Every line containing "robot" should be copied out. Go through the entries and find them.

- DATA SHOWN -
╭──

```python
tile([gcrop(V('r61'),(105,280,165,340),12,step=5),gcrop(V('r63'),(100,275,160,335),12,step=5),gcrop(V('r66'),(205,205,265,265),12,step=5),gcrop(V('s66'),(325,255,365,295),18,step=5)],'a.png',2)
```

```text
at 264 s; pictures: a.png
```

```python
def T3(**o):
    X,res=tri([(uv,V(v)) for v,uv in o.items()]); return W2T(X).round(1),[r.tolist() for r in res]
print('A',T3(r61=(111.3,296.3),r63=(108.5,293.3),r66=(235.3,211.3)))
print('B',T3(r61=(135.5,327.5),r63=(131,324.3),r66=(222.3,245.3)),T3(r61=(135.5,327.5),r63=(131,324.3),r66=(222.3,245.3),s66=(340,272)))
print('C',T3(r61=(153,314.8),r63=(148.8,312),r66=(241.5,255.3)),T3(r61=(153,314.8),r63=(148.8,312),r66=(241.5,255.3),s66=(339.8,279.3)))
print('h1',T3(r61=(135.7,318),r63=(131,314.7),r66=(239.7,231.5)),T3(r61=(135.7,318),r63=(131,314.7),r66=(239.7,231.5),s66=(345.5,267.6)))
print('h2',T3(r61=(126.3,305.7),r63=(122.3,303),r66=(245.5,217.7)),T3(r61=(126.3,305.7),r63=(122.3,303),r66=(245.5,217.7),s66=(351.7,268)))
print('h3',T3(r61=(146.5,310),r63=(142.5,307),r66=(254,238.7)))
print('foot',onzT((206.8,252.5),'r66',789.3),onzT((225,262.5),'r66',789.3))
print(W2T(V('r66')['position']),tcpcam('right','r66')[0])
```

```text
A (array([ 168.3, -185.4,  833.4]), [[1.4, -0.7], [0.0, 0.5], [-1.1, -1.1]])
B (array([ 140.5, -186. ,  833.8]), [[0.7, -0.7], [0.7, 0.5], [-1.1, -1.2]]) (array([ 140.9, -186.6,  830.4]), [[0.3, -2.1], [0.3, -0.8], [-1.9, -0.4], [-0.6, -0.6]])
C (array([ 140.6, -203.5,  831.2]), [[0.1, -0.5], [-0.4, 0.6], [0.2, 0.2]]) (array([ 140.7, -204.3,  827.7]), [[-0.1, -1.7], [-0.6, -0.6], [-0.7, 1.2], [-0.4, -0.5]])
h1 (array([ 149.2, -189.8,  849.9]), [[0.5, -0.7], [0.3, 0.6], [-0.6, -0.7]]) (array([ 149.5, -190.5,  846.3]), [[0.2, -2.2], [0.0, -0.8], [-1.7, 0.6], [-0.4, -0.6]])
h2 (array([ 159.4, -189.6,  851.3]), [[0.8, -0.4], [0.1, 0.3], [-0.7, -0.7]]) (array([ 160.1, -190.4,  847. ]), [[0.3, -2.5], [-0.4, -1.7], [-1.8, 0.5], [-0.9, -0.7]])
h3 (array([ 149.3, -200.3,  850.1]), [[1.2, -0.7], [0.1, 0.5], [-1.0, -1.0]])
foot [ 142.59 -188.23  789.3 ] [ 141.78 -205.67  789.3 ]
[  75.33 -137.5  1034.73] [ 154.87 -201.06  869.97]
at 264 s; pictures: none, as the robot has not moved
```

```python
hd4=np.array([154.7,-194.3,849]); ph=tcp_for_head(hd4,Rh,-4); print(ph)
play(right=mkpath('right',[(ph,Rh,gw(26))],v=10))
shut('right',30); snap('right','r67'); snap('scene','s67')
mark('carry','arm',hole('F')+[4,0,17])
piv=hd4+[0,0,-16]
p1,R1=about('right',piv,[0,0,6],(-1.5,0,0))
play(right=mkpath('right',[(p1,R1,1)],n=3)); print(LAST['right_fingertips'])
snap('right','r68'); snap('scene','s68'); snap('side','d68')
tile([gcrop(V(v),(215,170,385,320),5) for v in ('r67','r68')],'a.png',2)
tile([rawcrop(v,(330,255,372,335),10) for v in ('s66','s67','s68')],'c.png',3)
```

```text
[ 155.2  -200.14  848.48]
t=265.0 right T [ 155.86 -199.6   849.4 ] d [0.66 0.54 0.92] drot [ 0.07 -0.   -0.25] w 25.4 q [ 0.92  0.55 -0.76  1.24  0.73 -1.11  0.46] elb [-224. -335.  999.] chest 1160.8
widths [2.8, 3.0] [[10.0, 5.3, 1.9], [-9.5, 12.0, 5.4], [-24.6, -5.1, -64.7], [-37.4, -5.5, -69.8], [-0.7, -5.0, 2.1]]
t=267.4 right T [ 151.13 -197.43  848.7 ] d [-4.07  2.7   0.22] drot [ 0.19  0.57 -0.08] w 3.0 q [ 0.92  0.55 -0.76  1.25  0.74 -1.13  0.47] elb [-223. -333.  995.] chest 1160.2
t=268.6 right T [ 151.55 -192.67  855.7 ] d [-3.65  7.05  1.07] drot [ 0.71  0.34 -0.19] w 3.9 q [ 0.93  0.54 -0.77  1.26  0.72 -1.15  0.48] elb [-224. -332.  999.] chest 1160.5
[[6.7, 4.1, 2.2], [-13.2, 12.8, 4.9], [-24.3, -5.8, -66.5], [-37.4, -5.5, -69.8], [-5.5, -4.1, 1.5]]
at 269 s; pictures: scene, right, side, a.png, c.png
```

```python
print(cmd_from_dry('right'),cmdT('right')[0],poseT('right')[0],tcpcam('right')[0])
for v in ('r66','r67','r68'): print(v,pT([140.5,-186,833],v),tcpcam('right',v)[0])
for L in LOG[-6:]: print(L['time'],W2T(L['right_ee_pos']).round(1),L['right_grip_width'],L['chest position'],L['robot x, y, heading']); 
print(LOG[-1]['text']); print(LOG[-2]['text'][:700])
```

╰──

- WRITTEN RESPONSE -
at 264 s; pictures: none, as the robot has not moved
for L in LOG[-6:]: print(L['time'],W2T(L['right_ee_pos']).round(1),L['right_grip_width'],L['chest position'],L['robot x, y, heading']); 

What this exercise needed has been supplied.